Sebagai respons cepat atas laporan kerusakan kantong lumpur pada Bendungan Benteng, Kabupaten Pinrang, sejumlah pejabat dari Kementerian Pekerjaan Umum dan Perumahan Rakyat (PUPR) turun langsung ke lokasi. Peninjauan ini dilakukan usai kunjungan koordinasi sebelumnya oleh Bupati Pinrang, H.A. Irwan Hamid, S.Sos ke BBWS Pompengan–Jeneberang.
Peninjauan ini dipimpin langsung oleh Kasubdit Perencanaan Operasi dan Pemeliharaan dari Direktorat Jenderal Sumber Daya Air (SDA) Kementerian PUPR Jakarta, didampingi Tim Teknis Cepat Penanganan Bencana, Satker, serta PPK dari BBWS Pompengan–Jeneberang.

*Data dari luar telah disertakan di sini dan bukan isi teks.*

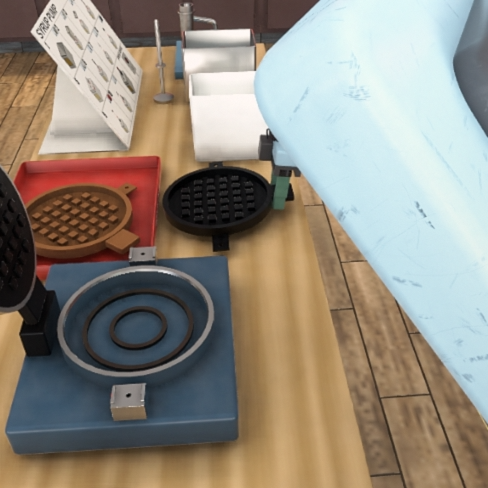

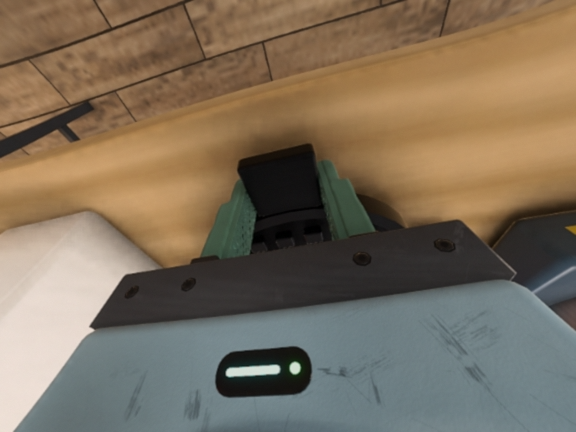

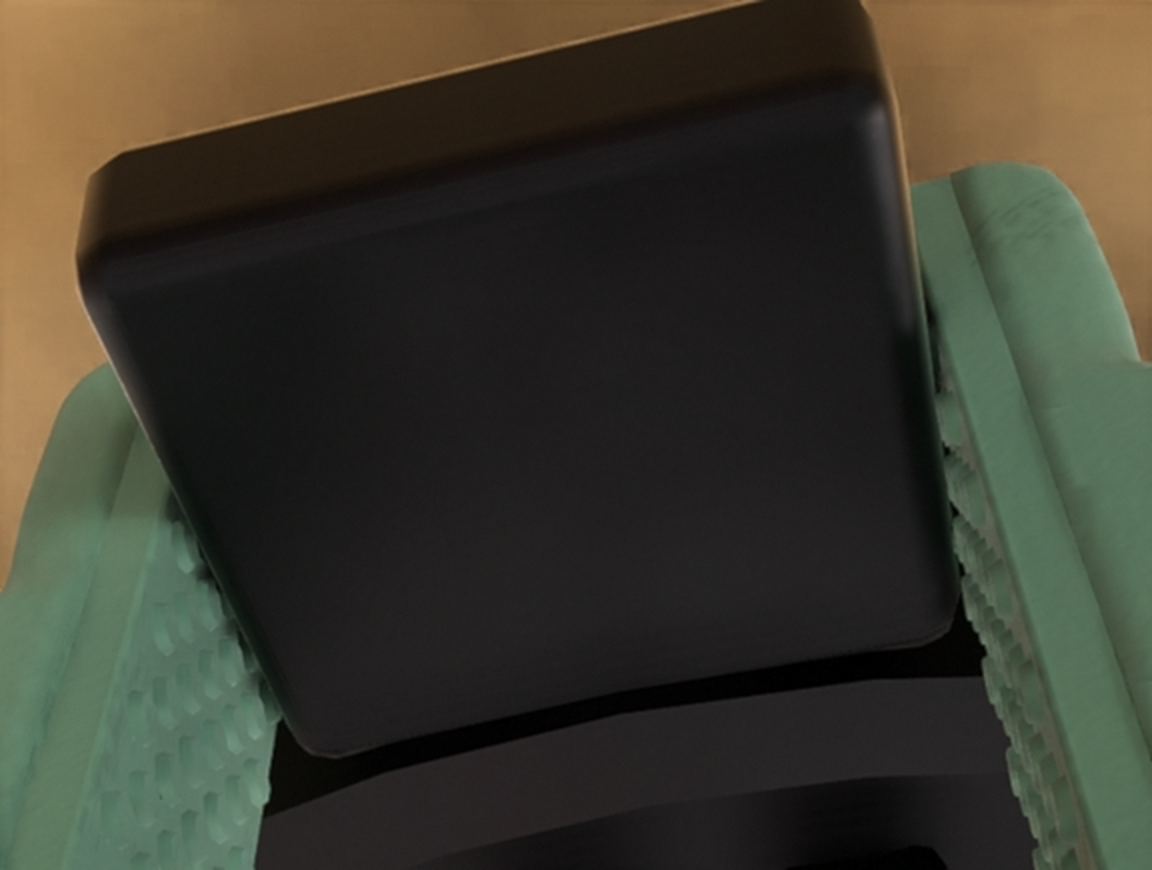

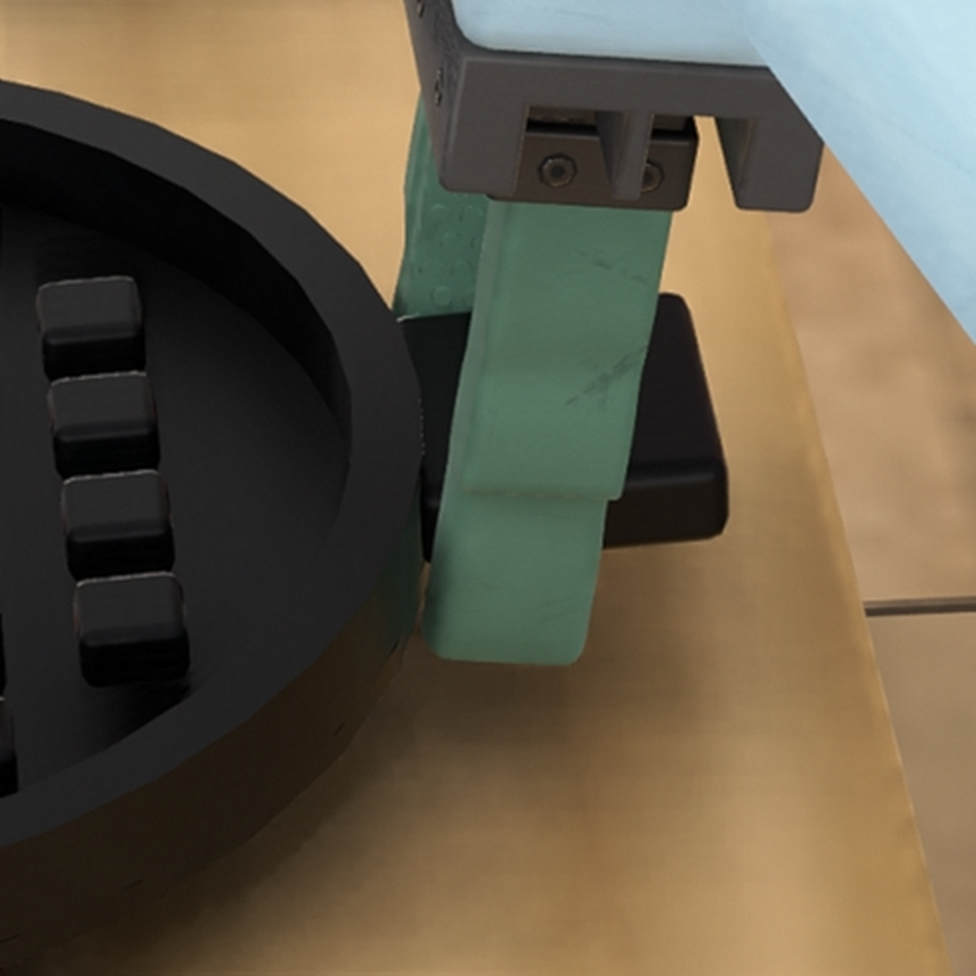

Plt. Kepala Dinas Sumber Daya Air dan Bina Konstruksi Kabupaten Pinrang, A. Sinapati Rudy, mengungkapkan bahwa kerusakan pada kantong lumpur berdampak pada terganggunya distribusi air irigasi yang sangat vital bagi lahan pertanian di wilayah tersebut. Oleh karena itu, penanganan harus dilakukan dengan metode yang kuat dan berkelanjutan.
“Hasil kajian teknis menyarankan penggunaan SLT Pile sebagai metode penanganan permanen. Langkah ini diambil agar lumpur tidak kembali menghambat aliran irigasi,” jelas Sinapati.

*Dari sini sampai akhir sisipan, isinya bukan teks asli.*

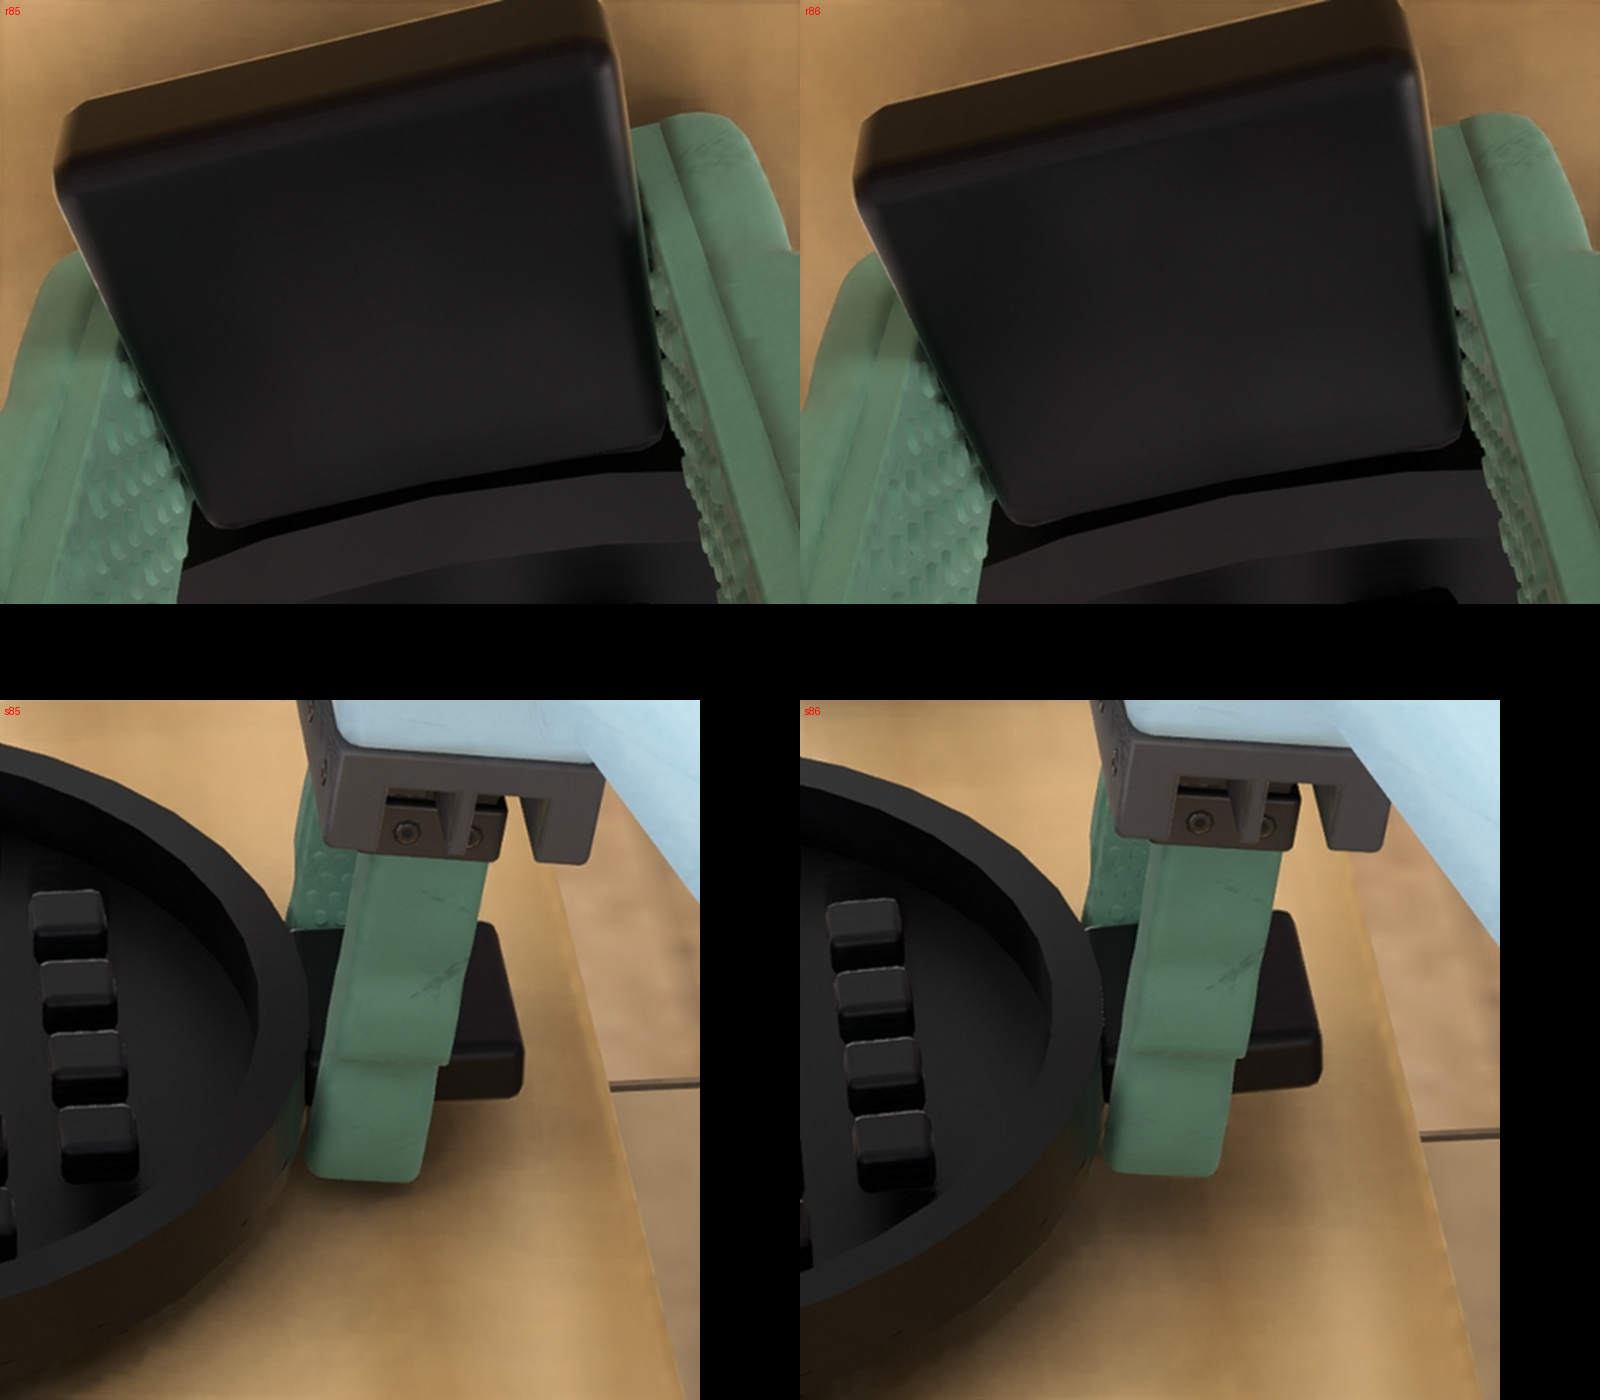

Ia menambahkan, Pemerintah Kabupaten Pinrang akan terus mendorong percepatan proses perbaikan agar pasokan air untuk masa tanam April–September tidak terganggu. Bupati Irwan Hamid disebut sangat konsisten dalam mendukung sektor pertanian melalui jaminan infrastruktur irigasi yang memadai.
“Koordinasi lintas lembaga akan terus dilakukan agar semua tahapan perbaikan berjalan efektif. Kami ingin memastikan para petani dapat menjalani musim tanam dengan lancar dan hasil yang optimal,” tutupnya.